Regular tests and audits allow you to check and ensure that your systems are secure. By checking if you are vulnerable in any way, you can identify weak spots in your organisation and secure them, enhancing your security posture and reducing the risk of a data breach. Due to constant development cycles and the continual discovery of new vulnerabilities, it is important to regularly repeat these assessments.

ISO 27001 is the international standard that describes best practice for an information security management system (ISMS). An ISMS is a system of processes, documents, technology, and people that manages information risks, such as cyber-attacks, data leaks or theft.


Under the GDPR (General Data Protection Regulation), organisations must disclose certain types of personal data breaches to the relevant supervisory authority within 72 hours of becoming aware of the breach. Failure to do so could result in fines up to 10 million euros or 2pc of the organisation’s annual global turnover, whichever is greater.


Proper preparation for the event of a data breach ensures that, should one occur, it is simply a matter of following a defined set of processes. In order to be prepared for this eventuality you should ensure you have robust breach detection, investigation and internal reporting procedures in place.

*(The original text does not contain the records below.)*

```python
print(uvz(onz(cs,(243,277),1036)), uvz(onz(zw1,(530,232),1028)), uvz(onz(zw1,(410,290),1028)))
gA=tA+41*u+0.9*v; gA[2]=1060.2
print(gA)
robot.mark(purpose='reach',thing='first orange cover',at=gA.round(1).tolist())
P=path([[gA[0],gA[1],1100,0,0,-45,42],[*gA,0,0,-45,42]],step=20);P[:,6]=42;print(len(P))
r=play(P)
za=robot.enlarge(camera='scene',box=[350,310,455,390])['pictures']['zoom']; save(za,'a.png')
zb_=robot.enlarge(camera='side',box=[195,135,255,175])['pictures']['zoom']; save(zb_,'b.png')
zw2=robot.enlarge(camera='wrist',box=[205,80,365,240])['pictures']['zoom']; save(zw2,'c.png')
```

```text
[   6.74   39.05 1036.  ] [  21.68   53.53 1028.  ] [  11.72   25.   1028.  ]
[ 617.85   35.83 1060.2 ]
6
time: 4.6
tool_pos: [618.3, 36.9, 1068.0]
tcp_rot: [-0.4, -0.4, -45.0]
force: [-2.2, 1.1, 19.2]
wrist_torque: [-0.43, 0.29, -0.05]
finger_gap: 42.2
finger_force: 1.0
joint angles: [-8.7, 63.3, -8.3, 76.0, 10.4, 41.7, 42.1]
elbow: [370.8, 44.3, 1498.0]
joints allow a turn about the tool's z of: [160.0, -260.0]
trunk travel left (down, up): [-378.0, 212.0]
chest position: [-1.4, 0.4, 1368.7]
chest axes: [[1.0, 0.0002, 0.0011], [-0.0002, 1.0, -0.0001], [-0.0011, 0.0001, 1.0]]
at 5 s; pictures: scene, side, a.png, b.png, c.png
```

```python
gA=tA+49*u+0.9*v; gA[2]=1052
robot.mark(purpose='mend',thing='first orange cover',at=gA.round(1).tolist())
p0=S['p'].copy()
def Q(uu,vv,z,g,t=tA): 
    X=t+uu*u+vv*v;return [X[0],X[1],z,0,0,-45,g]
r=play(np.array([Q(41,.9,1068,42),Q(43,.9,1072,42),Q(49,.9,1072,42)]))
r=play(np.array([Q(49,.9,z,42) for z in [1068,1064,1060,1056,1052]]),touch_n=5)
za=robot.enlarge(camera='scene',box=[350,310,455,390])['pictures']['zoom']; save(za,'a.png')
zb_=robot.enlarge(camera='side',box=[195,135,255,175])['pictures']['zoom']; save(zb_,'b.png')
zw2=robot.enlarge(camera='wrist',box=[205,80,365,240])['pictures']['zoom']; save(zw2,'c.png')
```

Depending on the size and nature of data protection processes in an organisation, it may be required to appoint a Data Protection Officer (DPO). It is best practice to appoint a DPO even if it is not a strict requirement for your organisation. A DPO’s responsibilities include educating employees on compliance requirements and training staff who are involved in data processing and conducting audits. In the event of a data breach disclosure, the DPO acts as a point of contact between management and staff, and between the organisation and its supervisory authority.

Post-breach identification

Determine if the breach needs to be reported to the relevant supervisory authority under GDPR. You must keep a record of any personal data breaches, regardless of whether you are required to notify. If the breach is likely to adversely affect individuals’ rights and freedoms, you must also inform those individuals. Procedures drawn up in breach preparedness should be carried out and documented.

If notification of the relevant supervisory authority is necessary, a detailed report must be compiled, including information relating to the organisation, the nature, cause and discovery of the breach, the quantity and type of data affected, the impact to the organisation, and preventative measure and actions that have been or will be undertaken.